宝箱集配人は忙しい。
第66話
ドラゴンは、これまで何度も、迷宮の最下層で向き合い続けてきた相手だ。
その攻撃の癖は、まだいまの段階では、正確に読むことができる。
翼を一度だけ震わせれば、高速の風刃がくる。爪を軽く地面にタップしたら、尾の横なぎがくる。首がわずかにのけぞれば、炎の玉を吐く、といった具合に。

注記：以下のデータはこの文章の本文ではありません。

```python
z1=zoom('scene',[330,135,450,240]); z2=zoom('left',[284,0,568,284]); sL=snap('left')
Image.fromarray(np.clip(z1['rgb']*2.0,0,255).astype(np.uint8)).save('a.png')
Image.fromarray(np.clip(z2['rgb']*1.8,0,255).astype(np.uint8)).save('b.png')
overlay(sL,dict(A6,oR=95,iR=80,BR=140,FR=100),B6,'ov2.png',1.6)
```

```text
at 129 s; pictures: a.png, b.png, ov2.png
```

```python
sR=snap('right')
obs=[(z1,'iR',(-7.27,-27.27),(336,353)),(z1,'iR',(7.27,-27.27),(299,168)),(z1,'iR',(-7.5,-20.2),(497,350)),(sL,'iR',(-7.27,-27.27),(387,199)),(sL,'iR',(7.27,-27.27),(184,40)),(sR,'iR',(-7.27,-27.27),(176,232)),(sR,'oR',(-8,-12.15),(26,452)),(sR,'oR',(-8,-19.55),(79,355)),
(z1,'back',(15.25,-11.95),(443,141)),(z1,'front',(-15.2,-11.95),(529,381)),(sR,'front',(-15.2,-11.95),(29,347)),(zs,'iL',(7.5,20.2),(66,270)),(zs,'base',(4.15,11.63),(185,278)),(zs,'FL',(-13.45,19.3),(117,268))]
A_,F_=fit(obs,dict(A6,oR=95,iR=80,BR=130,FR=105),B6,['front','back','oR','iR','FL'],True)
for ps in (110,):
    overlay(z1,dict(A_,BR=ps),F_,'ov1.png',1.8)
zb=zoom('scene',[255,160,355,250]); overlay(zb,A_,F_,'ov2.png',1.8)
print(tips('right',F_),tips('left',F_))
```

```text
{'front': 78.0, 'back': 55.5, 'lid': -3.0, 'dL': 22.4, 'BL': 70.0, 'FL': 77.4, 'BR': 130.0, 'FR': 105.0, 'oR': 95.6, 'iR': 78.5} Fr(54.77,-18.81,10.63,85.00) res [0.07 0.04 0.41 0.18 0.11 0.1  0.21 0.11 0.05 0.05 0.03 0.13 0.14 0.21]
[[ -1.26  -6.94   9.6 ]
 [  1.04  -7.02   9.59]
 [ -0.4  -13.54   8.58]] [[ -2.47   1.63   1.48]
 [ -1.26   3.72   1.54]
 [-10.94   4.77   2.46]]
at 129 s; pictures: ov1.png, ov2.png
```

だが、僕がそうやって癖を読んでいることに、ドラゴンも気づいているようだ。
るるる、と楽しそうな鳴き声が伸びやかに響く。
『ほほほ。これまでの習練は無駄ではなかったようじゃな』
「当然です」
飛んできた炎の玉を薙ぎ払いながら、僕も言い返す。
「無駄にはさせませんよ、あなたとのやりとりはすべて。絶対にね」
紫色の瞳が細められた。
ドラゴンの尾が空気を裂き、石畳が砕け散る。
その軌跡を読んでいた僕は、一歩も迷わず前へ跳んだ。
風がかすめる。次の瞬間、秘書どのの刃が走り、ほんの一瞬だけ隙が生まれる。ミーナの強化術式が僕の身体を包み、また、後ろでカイルが衝撃を受け止める音がした。
『ならば』
次の瞬間、白銀の巨体が跳躍する。
大気が震え、世界がかき消えるほどの光をまとって。
(来る——)
読めない。
今まで一度も見せなかった動きだ。おそらくただ一度の、ドラゴンの本気だ。
「光陣——第三層、展開!」
部下の術式が爆ぜ、神殿の石畳に幾重もの光紋が走る。
炎の息が降り注ぎ、光がそれを押し返す。
光と炎が拮抗し、空の色がねじれていく。
「援護は任せてください!」
部下の声が混じる。
疾風の刃が放たれ、炎を断ち、音のない真空が生まれた。
その裂け目を抜けて、僕は駆け出す。
部下たちの力が、まるでこの背中を押すようだった。
宝箱管理室の室長として、僕は彼らの戦闘力を冷静に計り、確実な歩幅で育ててきたつもりだったけれど。
けれど、彼らはもう、僕の予想の先にいる。
(僕はまだまだだ、それでも)
この刃は、あなたに届かせてみせる。
白銀の爪が迫る。僕の刃が交差する。
刹那、光がはじけ、世界が白く染まった。
ほとんど同時に、僕たちの呼吸が重なる。
『……見事』
その一言が、風より静かに、この胸に届いた。
僕は一瞬だけ瞳を閉じ、双刀の構えをゆっくりと解いた。